Outlier detection and functional annotation of adaptive genes
The genetic signal of adaptation was detected using two methods: (1) an approach that identifies SNPs with significantly high or low genetic differentiation compared to the overall population structure (F ST outliers) implemented in BayeScan (Foll, 2012) and (2) a landscape genomic method that uncovers the molecular mechanism of adaptation based on genotype-environment association (GEA) analysis applied in BayEnv2 (Feng & Du, 2022; Günther & Coop, 2013). In brief, BayeScan was performed with a parameter of posterior probability = 100 and detected loci that showed higher genetic differentiation than the q-value threshold < 0.05 (Foll, 2012). BayEnv2 was used to estimate the covariance of allele frequencies between populations, and the model was then used as a null hypothesis for detecting SNP sites associated with environmental variables (Günther & Coop, 2013).
To detect loci strongly associated with the most important axes for rearranging genetic components according to environmental factors, the RDA-based method was used (Capblancq et al., 2018). To minimize false positives, demography and geography were accounted for in the RDA-based method by implementing two separate RDA-based strategies as described in Capblancq et al. (2023): the first kept climate variables as predictors without conditioning other factors (RDA-raw), whereas the second kept climate variables as predictors while using the first two genetic PC axes from the genetic PCA and the first three distance-based Moran’s eigenvector maps (dbMEMs) as conditioning variables (RDA-correct). Loci shared by at least two of the four scanning methods were retained as loci putatively under selection by the environment.

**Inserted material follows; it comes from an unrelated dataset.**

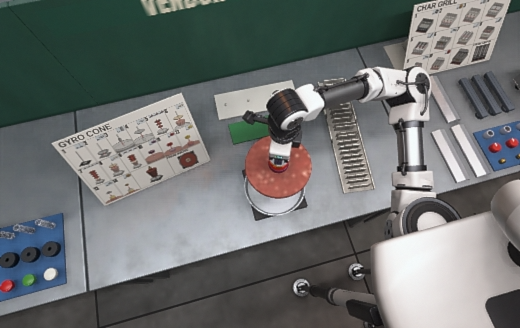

A hierarchical approach was used for functional annotation of the outlier loci. First, KOBAS-I (Bu et al., 2021) was used to annotate the trimmed nucleotide sequences of all retained genes using the reference genome of Arabidopsis thaliana with a threshold of e-value < 10-5. Second, the complete amino acid sequences of the orthologous genes retrieved from the genome annotation of S. baicalensis for all unmapped genes in the first round were retrieved and functionally annotated using KOBAS-I in the same manner as in the first round.